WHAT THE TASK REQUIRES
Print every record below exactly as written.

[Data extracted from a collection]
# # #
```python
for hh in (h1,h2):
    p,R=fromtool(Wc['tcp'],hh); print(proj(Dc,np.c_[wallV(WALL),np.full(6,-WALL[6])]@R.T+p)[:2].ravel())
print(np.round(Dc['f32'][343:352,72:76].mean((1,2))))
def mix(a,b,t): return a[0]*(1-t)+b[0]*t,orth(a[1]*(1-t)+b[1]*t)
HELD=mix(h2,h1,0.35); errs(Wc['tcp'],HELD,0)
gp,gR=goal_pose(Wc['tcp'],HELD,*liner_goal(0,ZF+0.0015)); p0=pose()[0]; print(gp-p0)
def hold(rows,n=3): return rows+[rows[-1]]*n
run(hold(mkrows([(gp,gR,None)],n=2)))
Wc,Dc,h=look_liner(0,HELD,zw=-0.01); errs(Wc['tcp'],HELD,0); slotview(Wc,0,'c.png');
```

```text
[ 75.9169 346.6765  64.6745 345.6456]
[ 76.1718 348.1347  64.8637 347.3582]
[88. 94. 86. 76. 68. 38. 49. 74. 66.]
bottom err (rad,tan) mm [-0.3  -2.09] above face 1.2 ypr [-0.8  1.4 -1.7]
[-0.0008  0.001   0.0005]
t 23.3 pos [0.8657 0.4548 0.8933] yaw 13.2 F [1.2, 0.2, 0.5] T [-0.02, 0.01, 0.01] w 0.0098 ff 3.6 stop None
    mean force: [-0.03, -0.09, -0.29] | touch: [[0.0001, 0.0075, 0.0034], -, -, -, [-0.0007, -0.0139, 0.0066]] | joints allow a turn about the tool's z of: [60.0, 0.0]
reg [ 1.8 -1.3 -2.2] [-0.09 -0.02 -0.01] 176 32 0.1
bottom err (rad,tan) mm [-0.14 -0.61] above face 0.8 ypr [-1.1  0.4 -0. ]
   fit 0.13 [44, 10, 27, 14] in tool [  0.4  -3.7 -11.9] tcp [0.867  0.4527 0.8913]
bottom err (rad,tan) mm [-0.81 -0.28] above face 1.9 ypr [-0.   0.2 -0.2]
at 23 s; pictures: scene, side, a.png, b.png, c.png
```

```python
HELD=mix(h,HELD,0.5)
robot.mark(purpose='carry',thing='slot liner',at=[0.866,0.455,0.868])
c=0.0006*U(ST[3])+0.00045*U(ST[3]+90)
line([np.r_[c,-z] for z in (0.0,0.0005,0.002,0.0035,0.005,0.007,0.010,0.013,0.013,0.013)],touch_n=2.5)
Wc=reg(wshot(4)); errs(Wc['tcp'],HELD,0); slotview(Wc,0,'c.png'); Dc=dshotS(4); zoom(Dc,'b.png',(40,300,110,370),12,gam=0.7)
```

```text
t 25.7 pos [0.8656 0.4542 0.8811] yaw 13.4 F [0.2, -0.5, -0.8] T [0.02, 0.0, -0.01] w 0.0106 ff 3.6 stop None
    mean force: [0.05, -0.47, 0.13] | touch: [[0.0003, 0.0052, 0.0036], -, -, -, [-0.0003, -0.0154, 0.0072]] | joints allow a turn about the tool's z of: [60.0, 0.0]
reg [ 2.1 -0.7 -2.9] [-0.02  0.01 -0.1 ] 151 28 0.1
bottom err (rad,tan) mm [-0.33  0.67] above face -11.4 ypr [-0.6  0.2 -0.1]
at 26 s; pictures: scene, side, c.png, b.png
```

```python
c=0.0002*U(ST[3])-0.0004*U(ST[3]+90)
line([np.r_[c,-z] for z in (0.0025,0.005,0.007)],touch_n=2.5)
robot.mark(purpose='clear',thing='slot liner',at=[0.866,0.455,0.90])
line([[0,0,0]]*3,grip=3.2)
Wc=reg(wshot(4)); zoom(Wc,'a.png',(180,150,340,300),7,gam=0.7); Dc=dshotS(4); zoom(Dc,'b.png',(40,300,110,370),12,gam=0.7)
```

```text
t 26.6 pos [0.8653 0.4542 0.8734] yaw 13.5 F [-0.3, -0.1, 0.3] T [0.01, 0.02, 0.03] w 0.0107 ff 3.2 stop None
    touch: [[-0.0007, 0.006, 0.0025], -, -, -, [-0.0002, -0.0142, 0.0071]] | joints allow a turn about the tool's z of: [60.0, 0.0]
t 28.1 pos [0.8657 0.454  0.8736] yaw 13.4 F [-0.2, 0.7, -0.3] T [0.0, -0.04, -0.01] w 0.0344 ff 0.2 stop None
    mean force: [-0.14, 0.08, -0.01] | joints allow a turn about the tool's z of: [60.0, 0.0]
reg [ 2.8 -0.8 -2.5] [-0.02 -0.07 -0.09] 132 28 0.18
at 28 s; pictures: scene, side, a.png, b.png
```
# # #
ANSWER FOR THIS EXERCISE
```python
for hh in (h1,h2):
    p,R=fromtool(Wc['tcp'],hh); print(proj(Dc,np.c_[wallV(WALL),np.full(6,-WALL[6])]@R.T+p)[:2].ravel())
print(np.round(Dc['f32'][343:352,72:76].mean((1,2))))
def mix(a,b,t): return a[0]*(1-t)+b[0]*t,orth(a[1]*(1-t)+b[1]*t)
HELD=mix(h2,h1,0.35); errs(Wc['tcp'],HELD,0)
gp,gR=goal_pose(Wc['tcp'],HELD,*liner_goal(0,ZF+0.0015)); p0=pose()[0]; print(gp-p0)
def hold(rows,n=3): return rows+[rows[-1]]*n
run(hold(mkrows([(gp,gR,None)],n=2)))
Wc,Dc,h=look_liner(0,HELD,zw=-0.01); errs(Wc['tcp'],HELD,0); slotview(Wc,0,'c.png');
```

```text
[ 75.9169 346.6765  64.6745 345.6456]
[ 76.1718 348.1347  64.8637 347.3582]
[88. 94. 86. 76. 68. 38. 49. 74. 66.]
bottom err (rad,tan) mm [-0.3  -2.09] above face 1.2 ypr [-0.8  1.4 -1.7]
[-0.0008  0.001   0.0005]
t 23.3 pos [0.8657 0.4548 0.8933] yaw 13.2 F [1.2, 0.2, 0.5] T [-0.02, 0.01, 0.01] w 0.0098 ff 3.6 stop None
    mean force: [-0.03, -0.09, -0.29] | touch: [[0.0001, 0.0075, 0.0034], -, -, -, [-0.0007, -0.0139, 0.0066]] | joints allow a turn about the tool's z of: [60.0, 0.0]
reg [ 1.8 -1.3 -2.2] [-0.09 -0.02 -0.01] 176 32 0.1
bottom err (rad,tan) mm [-0.14 -0.61] above face 0.8 ypr [-1.1  0.4 -0. ]
   fit 0.13 [44, 10, 27, 14] in tool [  0.4  -3.7 -11.9] tcp [0.867  0.4527 0.8913]
bottom err (rad,tan) mm [-0.81 -0.28] above face 1.9 ypr [-0.   0.2 -0.2]
at 23 s; pictures: scene, side, a.png, b.png, c.png
```

```python
HELD=mix(h,HELD,0.5)
robot.mark(purpose='carry',thing='slot liner',at=[0.866,0.455,0.868])
c=0.0006*U(ST[3])+0.00045*U(ST[3]+90)
line([np.r_[c,-z] for z in (0.0,0.0005,0.002,0.0035,0.005,0.007,0.010,0.013,0.013,0.013)],touch_n=2.5)
Wc=reg(wshot(4)); errs(Wc['tcp'],HELD,0); slotview(Wc,0,'c.png'); Dc=dshotS(4); zoom(Dc,'b.png',(40,300,110,370),12,gam=0.7)
```

```text
t 25.7 pos [0.8656 0.4542 0.8811] yaw 13.4 F [0.2, -0.5, -0.8] T [0.02, 0.0, -0.01] w 0.0106 ff 3.6 stop None
    mean force: [0.05, -0.47, 0.13] | touch: [[0.0003, 0.0052, 0.0036], -, -, -, [-0.0003, -0.0154, 0.0072]] | joints allow a turn about the tool's z of: [60.0, 0.0]
reg [ 2.1 -0.7 -2.9] [-0.02  0.01 -0.1 ] 151 28 0.1
bottom err (rad,tan) mm [-0.33  0.67] above face -11.4 ypr [-0.6  0.2 -0.1]
at 26 s; pictures: scene, side, c.png, b.png
```

```python
c=0.0002*U(ST[3])-0.0004*U(ST[3]+90)
line([np.r_[c,-z] for z in (0.0025,0.005,0.007)],touch_n=2.5)
robot.mark(purpose='clear',thing='slot liner',at=[0.866,0.455,0.90])
line([[0,0,0]]*3,grip=3.2)
Wc=reg(wshot(4)); zoom(Wc,'a.png',(180,150,340,300),7,gam=0.7); Dc=dshotS(4); zoom(Dc,'b.png',(40,300,110,370),12,gam=0.7)
```

```text
t 26.6 pos [0.8653 0.4542 0.8734] yaw 13.5 F [-0.3, -0.1, 0.3] T [0.01, 0.02, 0.03] w 0.0107 ff 3.2 stop None
    touch: [[-0.0007, 0.006, 0.0025], -, -, -, [-0.0002, -0.0142, 0.0071]] | joints allow a turn about the tool's z of: [60.0, 0.0]
t 28.1 pos [0.8657 0.454  0.8736] yaw 13.4 F [-0.2, 0.7, -0.3] T [0.0, -0.04, -0.01] w 0.0344 ff 0.2 stop None
    mean force: [-0.14, 0.08, -0.01] | joints allow a turn about the tool's z of: [60.0, 0.0]
reg [ 2.8 -0.8 -2.5] [-0.02 -0.07 -0.09] 132 28 0.18
at 28 s; pictures: scene, side, a.png, b.png
```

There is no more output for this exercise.